Stem cells used to model disease that causes abnormal bone growth
14 January 2014
Researchers have developed a new way to study bone disorders and bone growth, using stem cells from patients afflicted with a rare, genetic bone disease.
The approach, based on Nobel-Prize winning techniques, could illuminate the illness, in which muscles and tendons progressively turn into bone, and addresses the similar destructive process that afflicts a growing number of veterans who have suffered blast injuries - including traumatic amputations or injuries to the brain and nervous system.
This insidious hardening of tissues also grips some patients following joint replacement or severe bone injuries.
The disease model, described in a new study by a UC San Francisco-led team, involves taking skin cells from patients with the bone disease, reprogramming them in a lab dish to their embryonic state, and deriving stem cells from them.

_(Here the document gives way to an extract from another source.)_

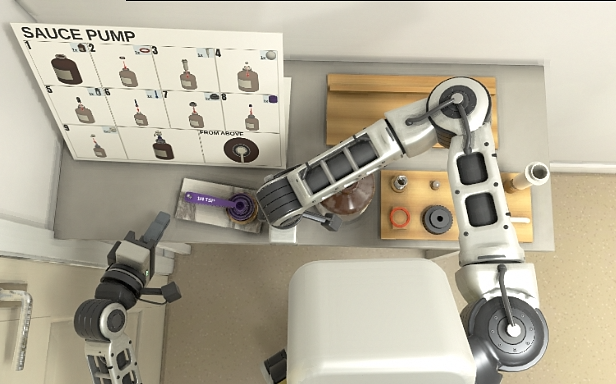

Once the team derived the stem cells, they identified a cellular mechanism that drives abnormal bone growth in the thus-far untreatable bone disease, called fibrodysplasiaossificans progressiva (FOP). Furthermore, they found that certain chemicals could slow abnormal bone growth in the stem cells, a discovery that might help guide future drug development.
Clinically, the genetic and trauma-caused conditions are very similar, with bone formation in muscle leading to pain and restricted movement, according to the leader of the new study, Edward Hsiao, MD, PhD, an endocrinologist who cares for patients with rare and unusual bone diseases at the UCSF Metabolic Bone Clinic in the Division of Endocrinology and Metabolism.

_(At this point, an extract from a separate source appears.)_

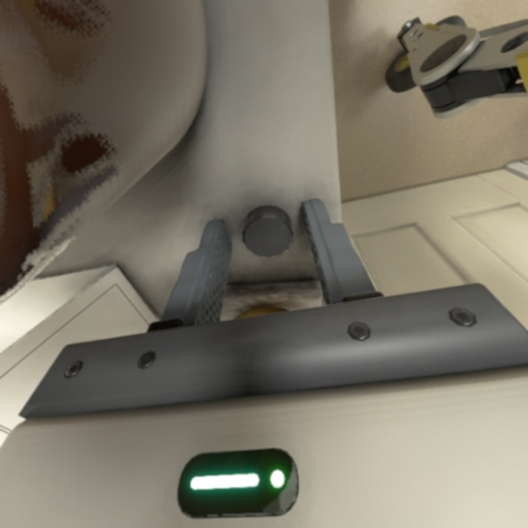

The human cell-based disease model is expected to lead to a better understanding of these disorders and other illnesses, Hsiao said.

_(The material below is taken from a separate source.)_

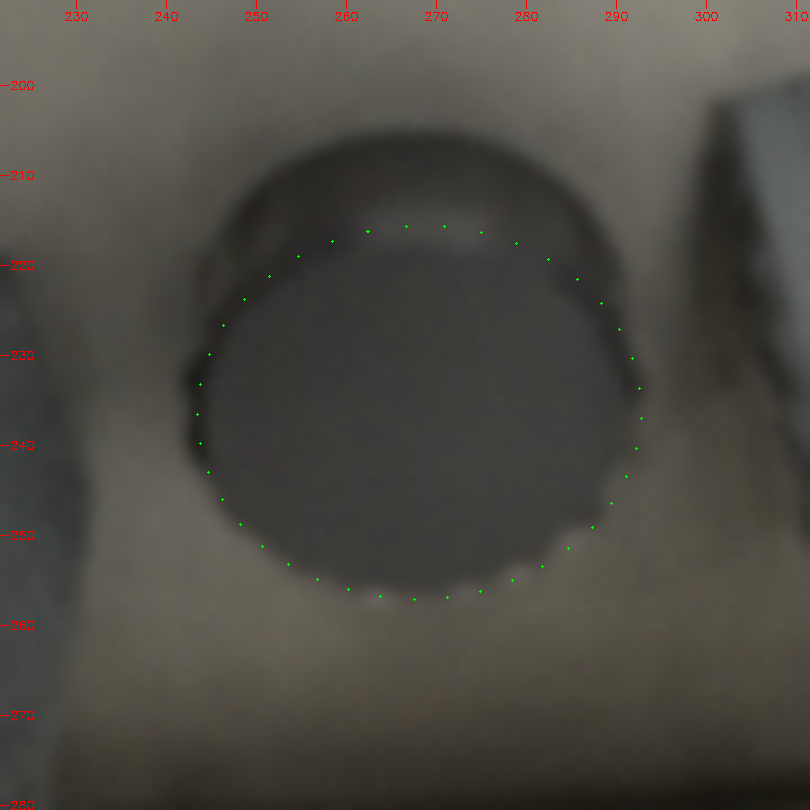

''The new FOP model already has shed light on the disease process in FOP by showing that the mutated gene can affect different steps of bone formation,'' Hsiao said. ''These different stages represent potential targets for limiting or stopping the progression of the disease, and may also be useful for blocking abnormal bone formation in other conditions besides FOP. The human stem-cell lines we developed will be useful for identifying drugs that target the bone-formation process in humans."
The team's development of, and experimentation with, the human stem-cell disease model for FOP, published in the December issue of the Orphanet Journal of Rare Diseases, is a realisation of the promise of research using stem cells of the type known as induced pluripotent stem (iPS) cells, immortal cells of nearly limitless potential, derived not from embryos, but from adult tissues.
Shinya Yamanaka, MD, PhD, a UCSF professor of anatomy and a senior investigator with the UCSF-affiliated Gladstone Institutes, as well as the director of the Center for iPSCell Research and Application (CiRA) and a principal investigator at Kyoto University, shared the Nobel Prize in 2012 for discovering how to make iPS cells from skin cells using a handful of protein ''factors.'' These factors guide a reprogramming process that reverts the cells to an embryonic state, in which they have the potential to become virtually any type of cell.
Because injuries and surgeries can trigger rapid bone formation in FOP patients, obtaining tissue samples for extensive lab study is extremely difficult. Human iPS cells provide a unique solution by allowing the creation of the needed tissues in the lab. Hsiao and colleagues carefully gathered skin samples from donors, and then grew the skin cells in culture before converting them into iPS cells using the methods created by Yamanaka.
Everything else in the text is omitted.